Conflict and trauma were repeatedly identified as key drivers. Prof Zaid Ahmad Wani of IMHANS said nearly 90 per cent of Kashmir’s population carries anger linked to political instability. “Forty-five per cent of children have witnessed severe traumatic events. It is a generation gone astray,” he said, adding that mental health disorders that once surfaced after 18 years of age are now being diagnosed much earlier. “There has been a 180-degree shift between what psychiatry teaches and what the field now demands,” he remarked.

Substance abuse was highlighted as a crisis within the crisis. Consultant cardiologist Dr.

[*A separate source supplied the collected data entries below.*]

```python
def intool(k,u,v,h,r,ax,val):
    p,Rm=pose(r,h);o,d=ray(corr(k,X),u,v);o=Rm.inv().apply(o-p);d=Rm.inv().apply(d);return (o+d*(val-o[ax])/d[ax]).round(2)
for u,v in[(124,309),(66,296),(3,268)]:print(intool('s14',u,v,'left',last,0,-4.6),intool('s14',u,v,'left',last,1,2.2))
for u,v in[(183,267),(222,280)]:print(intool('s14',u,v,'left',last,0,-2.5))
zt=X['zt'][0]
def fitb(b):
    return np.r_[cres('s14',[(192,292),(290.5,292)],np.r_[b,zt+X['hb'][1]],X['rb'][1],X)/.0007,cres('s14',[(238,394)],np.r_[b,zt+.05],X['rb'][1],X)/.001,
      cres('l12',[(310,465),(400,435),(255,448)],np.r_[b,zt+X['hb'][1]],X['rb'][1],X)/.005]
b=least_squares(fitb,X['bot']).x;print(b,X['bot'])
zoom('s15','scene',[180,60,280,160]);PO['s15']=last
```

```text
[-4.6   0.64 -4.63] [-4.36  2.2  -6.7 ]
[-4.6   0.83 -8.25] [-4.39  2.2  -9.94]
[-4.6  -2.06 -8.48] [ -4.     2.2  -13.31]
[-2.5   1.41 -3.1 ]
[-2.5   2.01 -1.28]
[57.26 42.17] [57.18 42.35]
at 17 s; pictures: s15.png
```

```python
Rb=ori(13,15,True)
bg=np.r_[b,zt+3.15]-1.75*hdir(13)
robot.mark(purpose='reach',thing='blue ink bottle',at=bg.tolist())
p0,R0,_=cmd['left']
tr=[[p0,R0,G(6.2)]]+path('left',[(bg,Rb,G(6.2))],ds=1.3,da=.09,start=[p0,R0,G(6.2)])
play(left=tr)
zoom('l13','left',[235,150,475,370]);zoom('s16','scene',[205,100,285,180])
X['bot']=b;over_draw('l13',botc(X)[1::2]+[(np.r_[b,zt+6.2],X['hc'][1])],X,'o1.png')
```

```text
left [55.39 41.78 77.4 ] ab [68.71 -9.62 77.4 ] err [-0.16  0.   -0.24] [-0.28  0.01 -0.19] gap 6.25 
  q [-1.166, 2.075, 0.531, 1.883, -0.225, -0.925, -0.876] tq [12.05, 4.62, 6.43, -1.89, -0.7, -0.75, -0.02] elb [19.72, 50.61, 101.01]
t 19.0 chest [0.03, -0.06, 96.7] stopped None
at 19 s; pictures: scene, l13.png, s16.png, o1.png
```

Wasim Ahmad presented striking cases of patients whose hidden drug abuse led to severe and sometimes fatal cardiovascular complications. “Every practitioner in Jammu and Kashmir must physically examine patients thoroughly before prescriptions or diagnostics. High clinical suspicion is essential because drug abuse is being concealed, wasting both time and lives,” he cautioned.

The concluding keynote by Prof Mushtaq Ahmad Margoob, founder of SAWAB and Kashmir’s leading psychiatrist, tied together the threads of trauma, conflict, and resilience. He described how early traumatic experiences fuel disorders like PTSD, depression and delinquency, but also how some children show remarkable recovery. Using vivid case studies, he illustrated how culture, literature, and public attitudes shape trauma responses. He stressed the importance of evidence-based, trauma-sensitive interventions, noting that resilience is possible when support systems respond quickly and appropriately. His powerful presentation, enriched with visuals, left many participants visibly moved.

The CME, titled Handling Emerging Mental Health Challenges Among Adolescents and Youth Mental Health Crisis in the Community, brought together psychiatrists, cardiologists, psychologists, educationists, journalists, and civil society members. Participants described it as one of the most insightful sessions in recent years, combining research, lived experiences, and urgent calls for action.

As SAWAB, which has been at the forefront of community-based psychiatric care since the early 1990s, continues its work across clinical care, research and rehabilitation, the day’s discussions reinforced a sobering truth: Jammu and Kashmir is battling not only conflict and drugs but also a deepening crisis of the mind—one that demands urgent and collective response.